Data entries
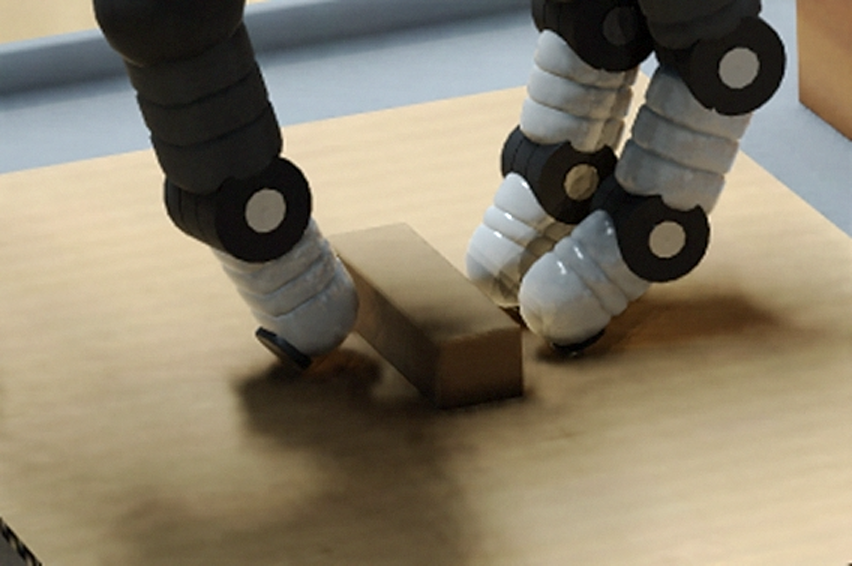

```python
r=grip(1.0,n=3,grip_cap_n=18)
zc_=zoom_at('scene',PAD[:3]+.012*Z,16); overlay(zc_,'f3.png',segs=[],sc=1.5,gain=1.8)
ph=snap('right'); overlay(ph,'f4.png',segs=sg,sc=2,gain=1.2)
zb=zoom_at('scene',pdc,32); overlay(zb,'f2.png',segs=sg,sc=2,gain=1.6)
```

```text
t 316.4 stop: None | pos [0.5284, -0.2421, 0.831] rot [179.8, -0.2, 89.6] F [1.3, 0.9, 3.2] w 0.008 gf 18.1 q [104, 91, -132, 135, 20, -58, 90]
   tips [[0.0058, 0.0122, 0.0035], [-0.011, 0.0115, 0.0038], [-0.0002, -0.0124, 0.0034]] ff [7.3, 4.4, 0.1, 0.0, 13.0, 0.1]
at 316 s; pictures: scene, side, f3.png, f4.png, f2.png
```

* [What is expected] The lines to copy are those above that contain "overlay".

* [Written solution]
zc_=zoom_at('scene',PAD[:3]+.012*Z,16); overlay(zc_,'f3.png',segs=[],sc=1.5,gain=1.8)
ph=snap('right'); overlay(ph,'f4.png',segs=sg,sc=2,gain=1.2)
zb=zoom_at('scene',pdc,32); overlay(zb,'f2.png',segs=sg,sc=2,gain=1.6)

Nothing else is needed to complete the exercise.